African Writes: Karen Jennings on her novel An Island

Cover of an An Island shows the sea with an island in the shape of an upturned face towards a slate-grey-blue sky.

A few months ago, when social distancing and self-isolation were recommended across the globe as ways to limit the spread of COVID-19, social media was quickly inundated with memes about what quarantine and isolation had afforded famous people during previous pandemics. Shakespeare, for example, is said to have written King Lear, Macbeth and Antony and Cleopatra during an outbreak of bubonic plague in 1606, while Isaac Newton developed calculus and the theory of gravity while working from home for the same reason in 1665 – the suggestion being that we too can use this time to be as productive as the greats of history. While many people immediately began joking about how little they are achieving as they comply with social distancing measures, I have found that my life has remained largely the same – I have been more or less isolated for the better part of 5 years since  moving from South Africa to Brazil with my Brazilian husband.

I am an introvert at the best of times, but never more so than I have been in this country. Compelled to go where my husband found work, we ended up in the centre of Brazil in a city that is predominantly conservative, full of staunch supporters of the nation’s right-wing, racist, homophobic, misogynistic, dictatorship-adoring president, Jair Bolsonaro.
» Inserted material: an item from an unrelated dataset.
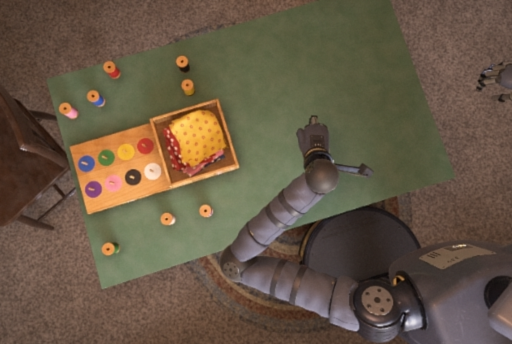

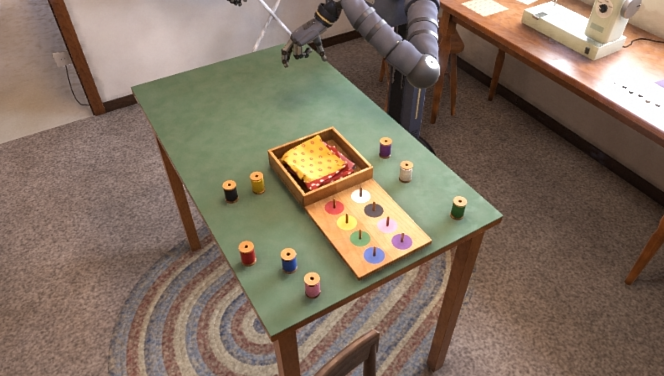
I have very little in common with such people. Moreover, the city is a bit of cultural backwater, with very little to do except go to the various malls. With no friends or family to ameliorate the situation, it was lonely and challenging. While my husband went to work every day, I was left in the apartment with the general advice not to go outside as it was unsafe. I could go down to the little grocery store half a block from our building, but beyond that was not a good idea. The local news was full of stories of people being robbed and shot at all hours of the day and night.

So I stayed inside, and I wrote. At the end of 2015 I had been awarded a Miles Morland Foundation scholarship to write An Island. I had had the idea for the novel in July/August during a month-long writing residency in Denmark where I stayed in a beautiful manor house in the countryside with several other writers. The idea had been a simple one and I had been excited by it, but two weeks after the completion of the residency, I left for Brazil unaware that those days of drinking wine under starlit summer skies with writers from Denmark, Argentina, Italy and Hungary would be the last proper socialising I would do for years, nor was I able to predict that soon I would find myself so easily able to replicate certain aspects of Samuel’s (the protagonist in An Island) day-to-day life.

Samuel lives alone as the keeper of a lighthouse on a small island. The only people he sees are two men who bring supplies to him once a fortnight. One day a stranger washes up on the shore of the island and Samuel must adjust to having his isolation interrupted. Though not quite an island or a lighthouse, I was alone for 10 hours a day in an apartment on the 17th floor of a tall apartment block. I hardly went anywhere. I saw no one but our building’s security guards. When I did meet people, I was unable to have any sort of conversation with them as I knew very little Portuguese and had no opportunity to practise – much like Samuel and the stranger are unable to communicate in the same language. Like Samuel, I became obsessed with the order of things – everything had its place and time – and I became unsettled when my husband disrupted that order. In my mind, he began to feel like an interloper.

Worst of all, I woke up each morning and felt stifled by my life, by the manuscript, and “This book is killing me, this book is killing me,” I said to myself every day, all day. But, of course, it was not the book. It was the isolation, the difficulty of being a lonely stranger in a foreign land. A loneliness that still persists though I have grown much better at accepting, even sometimes enjoying, it. My continued isolation has meant that I am free to write as much as I like, and I have been writing a great deal, yet it comes always at a cost. I have no life outside of the pages I work on. I have only the words.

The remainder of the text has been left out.